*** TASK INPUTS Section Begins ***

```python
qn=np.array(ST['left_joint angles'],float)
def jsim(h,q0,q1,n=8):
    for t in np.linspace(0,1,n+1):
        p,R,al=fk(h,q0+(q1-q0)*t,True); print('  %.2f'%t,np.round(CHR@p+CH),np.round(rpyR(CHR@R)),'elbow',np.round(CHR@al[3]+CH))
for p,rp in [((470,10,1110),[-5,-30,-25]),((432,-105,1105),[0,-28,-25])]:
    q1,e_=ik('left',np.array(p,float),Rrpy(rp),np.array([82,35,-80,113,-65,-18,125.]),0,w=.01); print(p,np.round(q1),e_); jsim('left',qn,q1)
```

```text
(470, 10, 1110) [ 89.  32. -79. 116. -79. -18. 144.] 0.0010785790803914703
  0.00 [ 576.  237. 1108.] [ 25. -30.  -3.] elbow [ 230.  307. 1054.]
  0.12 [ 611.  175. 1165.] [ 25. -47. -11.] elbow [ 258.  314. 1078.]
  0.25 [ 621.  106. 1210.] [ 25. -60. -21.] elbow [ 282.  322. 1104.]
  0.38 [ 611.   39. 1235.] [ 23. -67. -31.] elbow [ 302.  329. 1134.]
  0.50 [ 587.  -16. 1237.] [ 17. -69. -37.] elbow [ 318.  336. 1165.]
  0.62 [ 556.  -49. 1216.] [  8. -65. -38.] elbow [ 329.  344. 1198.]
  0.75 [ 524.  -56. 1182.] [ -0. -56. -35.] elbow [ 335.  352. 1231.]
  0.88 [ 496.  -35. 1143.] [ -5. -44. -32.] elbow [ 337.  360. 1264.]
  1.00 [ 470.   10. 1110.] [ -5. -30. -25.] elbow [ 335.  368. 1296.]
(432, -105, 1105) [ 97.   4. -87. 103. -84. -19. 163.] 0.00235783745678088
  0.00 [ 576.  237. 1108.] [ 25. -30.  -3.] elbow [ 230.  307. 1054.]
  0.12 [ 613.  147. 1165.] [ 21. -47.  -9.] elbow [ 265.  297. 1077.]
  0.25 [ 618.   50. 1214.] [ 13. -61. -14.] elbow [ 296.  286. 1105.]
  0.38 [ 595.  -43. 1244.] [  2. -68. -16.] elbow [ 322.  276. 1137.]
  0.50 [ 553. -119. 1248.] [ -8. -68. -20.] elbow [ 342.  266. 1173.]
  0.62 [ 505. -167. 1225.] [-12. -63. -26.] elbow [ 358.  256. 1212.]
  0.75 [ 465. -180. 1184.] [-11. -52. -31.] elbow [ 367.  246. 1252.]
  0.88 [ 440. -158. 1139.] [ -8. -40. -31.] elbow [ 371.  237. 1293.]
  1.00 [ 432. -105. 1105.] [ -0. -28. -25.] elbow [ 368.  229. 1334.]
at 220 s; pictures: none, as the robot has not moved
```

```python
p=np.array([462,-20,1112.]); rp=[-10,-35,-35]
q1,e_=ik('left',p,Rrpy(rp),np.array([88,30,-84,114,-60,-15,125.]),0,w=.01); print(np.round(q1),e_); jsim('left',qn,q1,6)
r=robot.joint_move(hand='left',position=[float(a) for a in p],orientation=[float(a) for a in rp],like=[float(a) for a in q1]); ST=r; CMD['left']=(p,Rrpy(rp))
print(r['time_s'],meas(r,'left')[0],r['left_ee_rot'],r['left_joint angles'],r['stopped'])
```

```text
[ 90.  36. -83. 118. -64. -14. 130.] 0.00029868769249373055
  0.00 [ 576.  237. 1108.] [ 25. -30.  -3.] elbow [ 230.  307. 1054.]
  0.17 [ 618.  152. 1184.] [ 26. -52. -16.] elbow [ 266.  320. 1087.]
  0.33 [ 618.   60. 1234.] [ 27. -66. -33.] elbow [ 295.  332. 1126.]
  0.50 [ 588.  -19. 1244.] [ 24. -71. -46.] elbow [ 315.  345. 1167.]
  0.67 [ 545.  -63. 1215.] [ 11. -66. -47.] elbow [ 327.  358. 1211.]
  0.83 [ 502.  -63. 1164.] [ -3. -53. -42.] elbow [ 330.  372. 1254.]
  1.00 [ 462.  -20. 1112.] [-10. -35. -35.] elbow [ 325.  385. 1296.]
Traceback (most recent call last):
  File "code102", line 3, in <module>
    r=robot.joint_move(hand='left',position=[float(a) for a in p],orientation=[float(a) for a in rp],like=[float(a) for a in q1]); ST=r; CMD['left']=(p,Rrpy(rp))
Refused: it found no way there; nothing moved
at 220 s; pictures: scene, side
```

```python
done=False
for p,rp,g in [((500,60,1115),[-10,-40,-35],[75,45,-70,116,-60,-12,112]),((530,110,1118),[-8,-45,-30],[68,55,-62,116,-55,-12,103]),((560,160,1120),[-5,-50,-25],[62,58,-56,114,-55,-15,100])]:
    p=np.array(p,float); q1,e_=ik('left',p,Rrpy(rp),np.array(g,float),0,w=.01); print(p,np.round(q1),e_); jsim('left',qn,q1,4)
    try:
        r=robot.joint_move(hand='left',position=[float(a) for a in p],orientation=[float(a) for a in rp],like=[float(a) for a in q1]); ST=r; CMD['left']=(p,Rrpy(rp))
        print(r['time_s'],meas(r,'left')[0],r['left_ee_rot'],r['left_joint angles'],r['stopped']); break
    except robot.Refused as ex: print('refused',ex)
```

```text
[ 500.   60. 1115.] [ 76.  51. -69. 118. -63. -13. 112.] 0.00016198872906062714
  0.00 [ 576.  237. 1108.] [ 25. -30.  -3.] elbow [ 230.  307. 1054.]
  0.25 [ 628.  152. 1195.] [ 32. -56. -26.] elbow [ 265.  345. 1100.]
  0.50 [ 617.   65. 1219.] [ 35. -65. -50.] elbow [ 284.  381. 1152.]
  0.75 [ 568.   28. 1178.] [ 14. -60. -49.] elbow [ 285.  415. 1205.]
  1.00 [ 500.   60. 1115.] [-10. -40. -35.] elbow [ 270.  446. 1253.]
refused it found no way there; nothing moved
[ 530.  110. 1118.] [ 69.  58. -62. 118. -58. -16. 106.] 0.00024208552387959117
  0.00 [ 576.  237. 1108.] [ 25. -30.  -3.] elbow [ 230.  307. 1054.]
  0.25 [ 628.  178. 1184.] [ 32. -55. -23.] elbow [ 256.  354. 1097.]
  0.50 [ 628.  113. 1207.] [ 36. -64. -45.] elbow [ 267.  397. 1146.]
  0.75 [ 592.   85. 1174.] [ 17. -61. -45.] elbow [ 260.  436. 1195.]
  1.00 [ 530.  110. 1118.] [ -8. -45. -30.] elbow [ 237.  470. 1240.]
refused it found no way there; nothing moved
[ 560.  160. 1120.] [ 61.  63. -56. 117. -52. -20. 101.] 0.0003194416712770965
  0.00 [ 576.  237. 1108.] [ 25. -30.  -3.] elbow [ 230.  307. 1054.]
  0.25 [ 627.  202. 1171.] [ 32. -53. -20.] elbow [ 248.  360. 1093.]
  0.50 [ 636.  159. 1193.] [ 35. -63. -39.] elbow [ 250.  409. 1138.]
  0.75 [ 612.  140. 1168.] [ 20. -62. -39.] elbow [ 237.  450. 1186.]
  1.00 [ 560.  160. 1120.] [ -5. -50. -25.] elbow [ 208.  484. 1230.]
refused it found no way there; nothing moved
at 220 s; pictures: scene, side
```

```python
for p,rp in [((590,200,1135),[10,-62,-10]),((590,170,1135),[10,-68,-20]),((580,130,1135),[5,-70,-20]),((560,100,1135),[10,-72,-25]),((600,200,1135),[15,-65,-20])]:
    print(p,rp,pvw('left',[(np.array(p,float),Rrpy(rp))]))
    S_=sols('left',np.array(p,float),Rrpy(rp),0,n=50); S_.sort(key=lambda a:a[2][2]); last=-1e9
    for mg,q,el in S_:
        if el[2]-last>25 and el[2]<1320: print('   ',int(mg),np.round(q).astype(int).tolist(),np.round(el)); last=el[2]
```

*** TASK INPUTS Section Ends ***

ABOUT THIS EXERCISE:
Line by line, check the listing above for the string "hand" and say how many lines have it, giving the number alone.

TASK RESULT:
3